Шевалье д’Эвроне понял, что мистер Веструтер отнюдь не намерен оставлять его здесь одного, предоставив в распоряжение покинутое им поле боя, поэтому грациозно откланялся, весьма элегантно склонившись и поцеловав протянутые ему женские ручки, а затем вышел вслед за своим жестокосердным благодетелем. Мистер Веструтер равнодушно принял комплимент насчет своих лошадей и перевел разговор в другое русло.

– Как вы поживаете с момента нашей последней встречи, мой дорогой д’Эвроне? Вы, очевидно, нашли Лондон весьма гостеприимным местом?

– Вы полностью правы. Теперь я даже и не представляю, что придется когда-нибудь уезжать отсюда. Все относятся ко мне весьма доброжелательно. Сейчас я чувствую себя в Лондоне словно дома.

– Ваши идеальные манеры и обхождение открывают перед вами любые двери, – сказал мистер Веструтер. – Меня часто спрашивают, кто этот мой обаятельный французский знакомый и откуда он приехал?

– А-а-а… Это из ваших taquinerie[47], на которые вы столь падки, надеюсь?

– Отнюдь! Уверяю вас, число друзей, приобретенных вами в Англии, – легион. Кто-то на днях справлялся у меня, где вы прячетесь… Даже спрашивали, не больны ли вы инфлюэнцей… А-а-а… Вспомнил. Это была леди Мария Ялдинг! Поздравляю вас с очередной победой.

– Я не могу себе столь грубо льстить, – ответил шевалье д’Эвроне. – Но вы напомнили мне о моих обязанностях перед ней, сэр. Леди Мария была очень добра ко мне, и я не имею права пренебрегать ею.

– Кое-кто сочтет это искушением, – произнес мистер Веструтер, – но будет попросту глупо не поддаться ему.

– Понятно… кажется, – подумав пару секунд, произнес шевалье замогильным тоном.

– Я нисколько не сомневаюсь, что вы все поняли. Французы – весьма сообразительный народ. Прошу прощения за излишнюю навязчивость, но, учитывая то обстоятельство, что именно я представил вас кузине, чувствую определенную ответственность перед вами. Мне бы очень не хотелось, чтобы вы угодили в одну из ловушек, которыми изобилует свет, ибо иностранцу весьма затруднительно их разглядеть.

– Не желаете ли вы мне сказать, что мы только что успешно избежали одной из таких ловушек? – спросил шевалье беря быка за рога.

– Разумеется, – ответил мистер Веструтер, останавливая бричку у шлагбаума дорожной заставы. – Она, пожалуй, самая очаровательная девушка во всем Лондоне, но у нее, как ни печально, нет ни пенса за душой, а мать – сущая гарпия.

– Уже понял.

– Ее следовало назвать мадам, короче говоря, сводней. Она привезла Оливию в город и теперь намерена продать дочь тому, кто больше заплатит.

– Сэру Генри Госфорду? От одной мысли о таком мне становится не по себе.

Шлагбаум был поднят, и мистер Веструтер тронулся в путь. Лошади мерно тянули за собой бричку, а не летели вперед, как обычно.

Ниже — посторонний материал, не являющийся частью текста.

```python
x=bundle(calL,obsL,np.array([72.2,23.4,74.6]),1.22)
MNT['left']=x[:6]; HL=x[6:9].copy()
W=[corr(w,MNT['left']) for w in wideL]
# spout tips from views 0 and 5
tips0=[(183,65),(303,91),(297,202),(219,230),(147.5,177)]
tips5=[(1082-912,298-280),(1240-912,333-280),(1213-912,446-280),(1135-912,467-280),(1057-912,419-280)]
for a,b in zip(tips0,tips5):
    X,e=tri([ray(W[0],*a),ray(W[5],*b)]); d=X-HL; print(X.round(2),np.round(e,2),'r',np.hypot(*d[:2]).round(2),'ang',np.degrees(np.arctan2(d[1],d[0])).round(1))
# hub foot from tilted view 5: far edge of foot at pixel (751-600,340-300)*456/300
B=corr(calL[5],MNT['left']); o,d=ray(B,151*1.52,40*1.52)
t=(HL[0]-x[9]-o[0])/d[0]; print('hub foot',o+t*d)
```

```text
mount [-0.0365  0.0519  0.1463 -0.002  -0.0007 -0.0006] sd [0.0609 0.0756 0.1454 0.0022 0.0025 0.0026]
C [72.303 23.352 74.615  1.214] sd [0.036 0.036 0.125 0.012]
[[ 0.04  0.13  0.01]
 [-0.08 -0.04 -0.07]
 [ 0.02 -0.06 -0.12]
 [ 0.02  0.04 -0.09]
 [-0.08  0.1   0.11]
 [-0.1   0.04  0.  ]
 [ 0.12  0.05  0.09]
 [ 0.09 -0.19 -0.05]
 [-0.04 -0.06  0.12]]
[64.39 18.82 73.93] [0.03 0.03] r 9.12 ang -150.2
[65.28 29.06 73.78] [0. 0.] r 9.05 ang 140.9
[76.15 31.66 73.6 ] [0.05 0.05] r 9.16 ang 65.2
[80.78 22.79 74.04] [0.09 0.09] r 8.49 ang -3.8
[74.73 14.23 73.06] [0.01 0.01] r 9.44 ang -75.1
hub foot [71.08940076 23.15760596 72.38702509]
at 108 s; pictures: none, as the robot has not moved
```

– Госфорду, если выгорит, – сказал Джек. – Он богат, что очень значимо для миссис Броти, а еще он без ума от Оливии, поэтому вполне может согласиться на брак, хотя это и не столь важно, однако желательно.

– Вы меня пугаете! – воскликнул шевалье. – Не может быть, чтобы эта женщина позволила чудной, невинной девушке стать содержанкой старика.